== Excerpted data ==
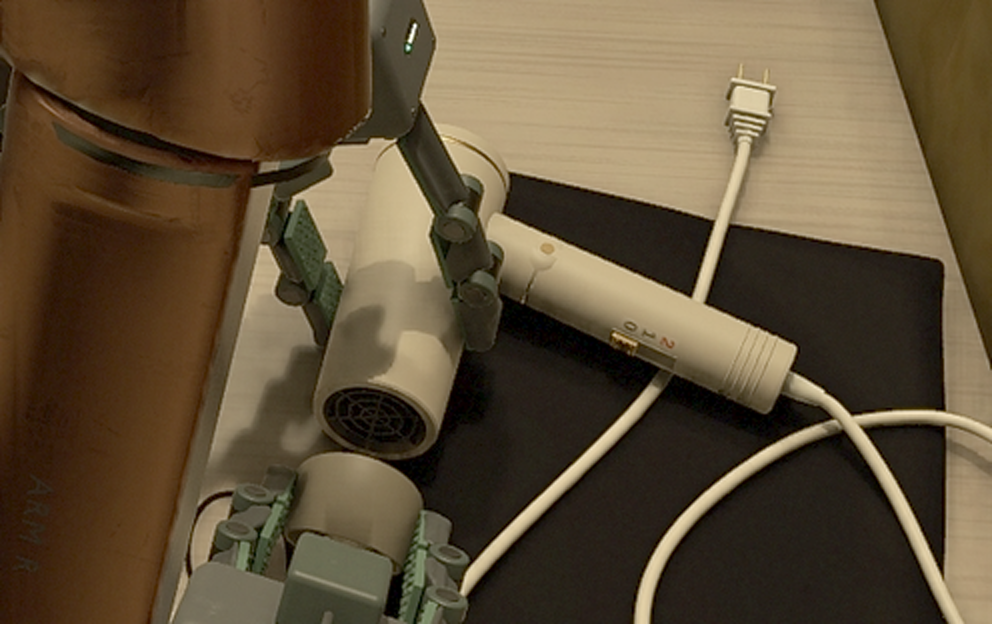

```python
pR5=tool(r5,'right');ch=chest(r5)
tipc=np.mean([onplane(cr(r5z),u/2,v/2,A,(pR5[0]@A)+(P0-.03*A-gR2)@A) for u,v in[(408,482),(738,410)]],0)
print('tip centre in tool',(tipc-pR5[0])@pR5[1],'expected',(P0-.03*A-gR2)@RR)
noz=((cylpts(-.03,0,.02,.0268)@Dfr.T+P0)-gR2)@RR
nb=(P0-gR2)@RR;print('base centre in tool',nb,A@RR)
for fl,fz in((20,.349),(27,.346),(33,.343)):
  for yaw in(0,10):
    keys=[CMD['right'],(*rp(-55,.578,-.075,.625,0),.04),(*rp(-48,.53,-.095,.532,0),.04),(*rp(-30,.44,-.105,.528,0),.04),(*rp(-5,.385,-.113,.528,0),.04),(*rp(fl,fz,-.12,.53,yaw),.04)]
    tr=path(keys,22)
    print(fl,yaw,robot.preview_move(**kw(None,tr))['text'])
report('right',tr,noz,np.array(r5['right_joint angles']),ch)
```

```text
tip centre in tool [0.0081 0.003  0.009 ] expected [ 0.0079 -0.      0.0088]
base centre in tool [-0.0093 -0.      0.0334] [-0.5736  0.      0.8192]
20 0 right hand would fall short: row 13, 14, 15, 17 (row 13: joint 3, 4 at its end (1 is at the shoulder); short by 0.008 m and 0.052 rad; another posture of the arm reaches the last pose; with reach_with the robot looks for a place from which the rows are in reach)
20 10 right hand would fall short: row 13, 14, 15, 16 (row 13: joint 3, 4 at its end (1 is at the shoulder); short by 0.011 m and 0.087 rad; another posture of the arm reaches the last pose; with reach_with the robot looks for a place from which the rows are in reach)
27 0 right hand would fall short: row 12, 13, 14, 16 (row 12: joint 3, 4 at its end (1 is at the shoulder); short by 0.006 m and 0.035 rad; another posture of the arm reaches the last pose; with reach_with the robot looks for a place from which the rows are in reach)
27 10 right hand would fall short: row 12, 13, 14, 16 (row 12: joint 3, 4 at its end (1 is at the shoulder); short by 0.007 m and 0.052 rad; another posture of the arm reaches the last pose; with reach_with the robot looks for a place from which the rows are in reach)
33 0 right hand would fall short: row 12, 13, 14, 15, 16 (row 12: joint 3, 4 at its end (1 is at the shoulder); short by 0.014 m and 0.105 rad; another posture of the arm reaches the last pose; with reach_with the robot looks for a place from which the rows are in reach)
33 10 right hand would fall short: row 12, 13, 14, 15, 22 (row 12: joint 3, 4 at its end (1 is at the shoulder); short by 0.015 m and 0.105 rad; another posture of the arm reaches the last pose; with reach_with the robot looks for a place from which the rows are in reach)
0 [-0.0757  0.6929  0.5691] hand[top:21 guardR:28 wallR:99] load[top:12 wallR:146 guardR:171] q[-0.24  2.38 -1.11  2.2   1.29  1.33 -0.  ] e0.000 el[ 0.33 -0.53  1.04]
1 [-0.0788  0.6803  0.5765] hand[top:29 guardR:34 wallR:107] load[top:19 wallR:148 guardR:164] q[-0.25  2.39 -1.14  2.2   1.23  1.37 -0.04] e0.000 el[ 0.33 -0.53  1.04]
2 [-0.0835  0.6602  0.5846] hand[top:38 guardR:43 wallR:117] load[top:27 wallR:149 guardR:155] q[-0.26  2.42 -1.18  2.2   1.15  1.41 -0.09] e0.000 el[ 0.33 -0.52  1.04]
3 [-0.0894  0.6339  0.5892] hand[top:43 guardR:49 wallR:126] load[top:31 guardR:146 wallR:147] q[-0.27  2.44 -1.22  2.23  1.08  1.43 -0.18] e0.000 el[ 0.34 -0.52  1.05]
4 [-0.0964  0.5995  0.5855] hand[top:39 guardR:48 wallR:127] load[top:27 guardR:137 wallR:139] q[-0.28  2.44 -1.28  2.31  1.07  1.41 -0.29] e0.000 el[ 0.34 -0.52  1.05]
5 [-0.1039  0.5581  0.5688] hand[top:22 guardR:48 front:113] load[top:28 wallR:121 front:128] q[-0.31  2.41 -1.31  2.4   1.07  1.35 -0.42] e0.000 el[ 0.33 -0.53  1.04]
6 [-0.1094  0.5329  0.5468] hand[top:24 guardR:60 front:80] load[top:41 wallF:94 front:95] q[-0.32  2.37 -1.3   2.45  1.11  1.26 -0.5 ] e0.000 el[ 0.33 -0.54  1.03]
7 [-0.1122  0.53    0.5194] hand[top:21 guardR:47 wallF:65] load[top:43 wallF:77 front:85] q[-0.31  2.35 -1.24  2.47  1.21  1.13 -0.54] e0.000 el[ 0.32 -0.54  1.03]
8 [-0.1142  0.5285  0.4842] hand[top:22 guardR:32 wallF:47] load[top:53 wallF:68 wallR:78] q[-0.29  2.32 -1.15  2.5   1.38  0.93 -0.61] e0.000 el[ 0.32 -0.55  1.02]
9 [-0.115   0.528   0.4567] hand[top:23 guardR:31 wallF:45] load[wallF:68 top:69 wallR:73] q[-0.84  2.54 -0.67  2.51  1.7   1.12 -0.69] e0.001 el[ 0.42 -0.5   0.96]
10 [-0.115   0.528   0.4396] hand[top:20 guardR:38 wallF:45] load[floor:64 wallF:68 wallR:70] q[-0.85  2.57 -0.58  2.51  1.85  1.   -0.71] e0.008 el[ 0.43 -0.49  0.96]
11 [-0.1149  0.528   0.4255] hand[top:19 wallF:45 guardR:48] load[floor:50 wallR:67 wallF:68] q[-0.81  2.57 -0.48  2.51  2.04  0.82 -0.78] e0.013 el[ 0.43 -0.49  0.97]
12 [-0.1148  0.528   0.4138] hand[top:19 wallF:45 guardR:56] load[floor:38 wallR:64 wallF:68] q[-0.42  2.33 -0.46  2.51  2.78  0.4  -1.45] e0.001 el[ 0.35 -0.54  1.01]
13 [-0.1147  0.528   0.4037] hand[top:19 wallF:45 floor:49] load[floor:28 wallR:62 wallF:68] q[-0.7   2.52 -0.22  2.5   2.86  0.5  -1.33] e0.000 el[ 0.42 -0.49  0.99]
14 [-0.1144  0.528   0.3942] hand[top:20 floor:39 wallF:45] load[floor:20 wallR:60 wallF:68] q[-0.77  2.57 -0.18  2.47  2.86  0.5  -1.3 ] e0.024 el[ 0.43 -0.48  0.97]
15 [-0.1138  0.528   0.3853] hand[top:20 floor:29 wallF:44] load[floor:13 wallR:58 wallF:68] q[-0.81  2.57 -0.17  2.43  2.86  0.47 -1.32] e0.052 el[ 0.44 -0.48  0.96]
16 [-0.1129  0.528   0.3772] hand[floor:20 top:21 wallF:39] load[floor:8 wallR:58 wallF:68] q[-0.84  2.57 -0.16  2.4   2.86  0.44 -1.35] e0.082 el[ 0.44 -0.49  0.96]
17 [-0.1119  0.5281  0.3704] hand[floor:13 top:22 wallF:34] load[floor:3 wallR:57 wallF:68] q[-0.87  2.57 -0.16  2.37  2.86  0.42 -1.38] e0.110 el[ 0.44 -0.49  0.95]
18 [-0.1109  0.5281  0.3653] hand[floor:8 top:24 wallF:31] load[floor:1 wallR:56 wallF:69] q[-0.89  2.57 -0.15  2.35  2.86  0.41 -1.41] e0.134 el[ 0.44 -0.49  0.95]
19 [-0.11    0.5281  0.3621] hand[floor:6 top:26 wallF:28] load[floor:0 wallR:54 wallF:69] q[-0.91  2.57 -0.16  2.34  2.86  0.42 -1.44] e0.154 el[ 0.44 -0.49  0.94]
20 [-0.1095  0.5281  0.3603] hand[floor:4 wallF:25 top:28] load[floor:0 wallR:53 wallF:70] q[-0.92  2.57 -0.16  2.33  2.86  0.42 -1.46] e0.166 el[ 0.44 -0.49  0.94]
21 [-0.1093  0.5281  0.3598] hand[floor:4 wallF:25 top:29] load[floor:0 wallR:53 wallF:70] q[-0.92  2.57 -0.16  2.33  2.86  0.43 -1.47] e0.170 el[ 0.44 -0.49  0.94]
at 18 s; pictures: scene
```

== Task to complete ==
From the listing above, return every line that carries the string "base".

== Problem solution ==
nb=(P0-gR2)@RR;print('base centre in tool',nb,A@RR)
base centre in tool [-0.0093 -0.      0.0334] [-0.5736  0.      0.8192]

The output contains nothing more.